TPR Workbook Physics Passge 14, Q 5 HELP

[Radioactive1112]

---

Members don't see this ad.

Hello

I need help understanding the answer to this question. First, fluids annoy me. So if anybody has any good websites to practice fluid problems please list below. Anyway, the passage states...

A vat is filled with equal amounts of three diff liquids which separate into three distinct layers.

Layers
P1 density 736
P2 density 1000
P3 density 1490

Each has a thickness of .3m

A solid ball density Po is dropped into the vat and settles between layers 2/3 (p2 and p3) at the interface.

Question 5: What is the approximate difference in pressure between Points X (interface of p1) and Y (interface of 2/3) ?

A. 3.0 kpa
B. 4.5 kpa
C. 5.2 kpa
D. 10.0 kpa

The answer is 5.2 kpa with the explanation that gauge pressure is only the gauge pressure at Y. Ok that makes sense to me because the height of X is zero. However, to calculate gauge pressure of Y they used the height of .3m. I thought you would use .6m since its the second layer down? Can somebody explain why this is? I can try to upload the picture if this doesnt make sense.

 

[Cawolf]

I don't have the problem, but likely it is due to both of the most dense layers being under the top layer. Therefore, the pressure exerted by the layer of rho = 736 is exerted across both bottom layers and does factor into the pressure differential.

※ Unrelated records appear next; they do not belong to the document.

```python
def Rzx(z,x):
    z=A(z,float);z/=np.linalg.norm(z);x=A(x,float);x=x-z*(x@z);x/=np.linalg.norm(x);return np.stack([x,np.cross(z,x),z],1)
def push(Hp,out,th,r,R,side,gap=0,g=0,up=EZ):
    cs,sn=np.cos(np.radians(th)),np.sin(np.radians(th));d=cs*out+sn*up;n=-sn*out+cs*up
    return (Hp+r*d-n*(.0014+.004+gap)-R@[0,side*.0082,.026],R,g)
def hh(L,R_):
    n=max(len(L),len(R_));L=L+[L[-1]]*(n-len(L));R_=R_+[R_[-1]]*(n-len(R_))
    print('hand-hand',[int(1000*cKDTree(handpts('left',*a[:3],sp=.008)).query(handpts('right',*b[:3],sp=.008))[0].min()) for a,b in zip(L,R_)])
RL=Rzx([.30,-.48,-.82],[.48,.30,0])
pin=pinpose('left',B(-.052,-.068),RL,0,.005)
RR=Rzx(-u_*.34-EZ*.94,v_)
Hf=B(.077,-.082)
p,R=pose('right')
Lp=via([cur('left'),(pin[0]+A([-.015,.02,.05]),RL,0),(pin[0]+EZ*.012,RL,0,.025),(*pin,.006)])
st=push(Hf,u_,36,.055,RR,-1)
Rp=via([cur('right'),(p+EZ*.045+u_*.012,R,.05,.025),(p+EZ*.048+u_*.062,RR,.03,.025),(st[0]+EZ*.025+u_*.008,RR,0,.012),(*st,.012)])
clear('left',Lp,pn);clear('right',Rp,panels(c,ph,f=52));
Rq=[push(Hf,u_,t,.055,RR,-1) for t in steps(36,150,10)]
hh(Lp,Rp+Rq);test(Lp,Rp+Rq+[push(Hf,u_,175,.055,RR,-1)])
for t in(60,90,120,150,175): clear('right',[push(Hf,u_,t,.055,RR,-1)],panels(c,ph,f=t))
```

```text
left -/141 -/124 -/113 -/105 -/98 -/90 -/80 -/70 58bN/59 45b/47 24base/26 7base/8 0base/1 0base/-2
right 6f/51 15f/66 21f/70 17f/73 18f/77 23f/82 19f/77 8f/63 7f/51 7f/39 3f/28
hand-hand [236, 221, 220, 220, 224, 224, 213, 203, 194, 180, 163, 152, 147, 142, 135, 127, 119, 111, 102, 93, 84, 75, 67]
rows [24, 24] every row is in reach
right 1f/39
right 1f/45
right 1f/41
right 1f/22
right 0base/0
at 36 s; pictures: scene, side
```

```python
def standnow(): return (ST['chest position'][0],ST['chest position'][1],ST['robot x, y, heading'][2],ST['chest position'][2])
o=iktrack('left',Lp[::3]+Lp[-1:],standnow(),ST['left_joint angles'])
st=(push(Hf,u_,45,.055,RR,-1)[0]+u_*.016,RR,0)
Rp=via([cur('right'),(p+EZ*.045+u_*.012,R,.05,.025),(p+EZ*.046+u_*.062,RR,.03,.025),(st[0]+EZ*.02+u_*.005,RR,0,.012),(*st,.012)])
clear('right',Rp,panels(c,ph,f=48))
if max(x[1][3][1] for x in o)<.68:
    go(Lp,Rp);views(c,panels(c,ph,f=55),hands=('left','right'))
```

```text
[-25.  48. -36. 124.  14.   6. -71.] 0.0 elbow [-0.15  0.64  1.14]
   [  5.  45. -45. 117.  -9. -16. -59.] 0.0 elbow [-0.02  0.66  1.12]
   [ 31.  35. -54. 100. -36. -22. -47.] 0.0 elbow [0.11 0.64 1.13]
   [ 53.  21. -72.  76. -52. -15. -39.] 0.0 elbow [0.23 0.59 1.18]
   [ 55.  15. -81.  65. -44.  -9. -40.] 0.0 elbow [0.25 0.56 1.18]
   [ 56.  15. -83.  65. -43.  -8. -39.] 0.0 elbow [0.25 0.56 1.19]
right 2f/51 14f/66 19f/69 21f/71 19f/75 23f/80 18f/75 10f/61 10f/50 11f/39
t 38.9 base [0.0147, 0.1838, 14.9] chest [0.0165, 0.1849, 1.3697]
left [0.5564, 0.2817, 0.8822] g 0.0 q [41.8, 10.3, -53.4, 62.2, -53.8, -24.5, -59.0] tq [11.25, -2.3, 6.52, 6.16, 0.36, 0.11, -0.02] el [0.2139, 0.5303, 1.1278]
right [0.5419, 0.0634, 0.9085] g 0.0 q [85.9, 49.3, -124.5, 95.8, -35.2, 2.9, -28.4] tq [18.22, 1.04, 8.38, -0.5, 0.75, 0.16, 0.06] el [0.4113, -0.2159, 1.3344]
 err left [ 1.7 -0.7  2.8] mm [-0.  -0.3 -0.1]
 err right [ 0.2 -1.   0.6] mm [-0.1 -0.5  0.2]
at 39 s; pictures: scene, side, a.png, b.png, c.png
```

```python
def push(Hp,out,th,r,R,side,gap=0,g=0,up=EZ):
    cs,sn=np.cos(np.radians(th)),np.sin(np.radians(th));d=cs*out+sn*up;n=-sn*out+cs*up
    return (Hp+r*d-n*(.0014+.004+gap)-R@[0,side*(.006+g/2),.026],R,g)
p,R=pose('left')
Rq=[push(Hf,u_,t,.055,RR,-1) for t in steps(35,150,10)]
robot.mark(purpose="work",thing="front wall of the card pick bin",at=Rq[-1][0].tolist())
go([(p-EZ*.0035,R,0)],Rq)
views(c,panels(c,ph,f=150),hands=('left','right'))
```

All you need to do is calculate the pressure exerted by the middle layer on the bottom layer for relative difference.

 

[Labrat07]

Here's how I look at this. We know the ball is between 1000 and 1490. So use (1490-1000)/2 = 250 ish.

Then you calculate the pressure of 1000- 736 = 264 ish
264 ish + 250 ish = 520 ish. In term of conceptual, the top layer 736 pressure = 1000 -736. Then you have to add the pressure of water between that layer and the ball. We got all the pressure of water on the pall.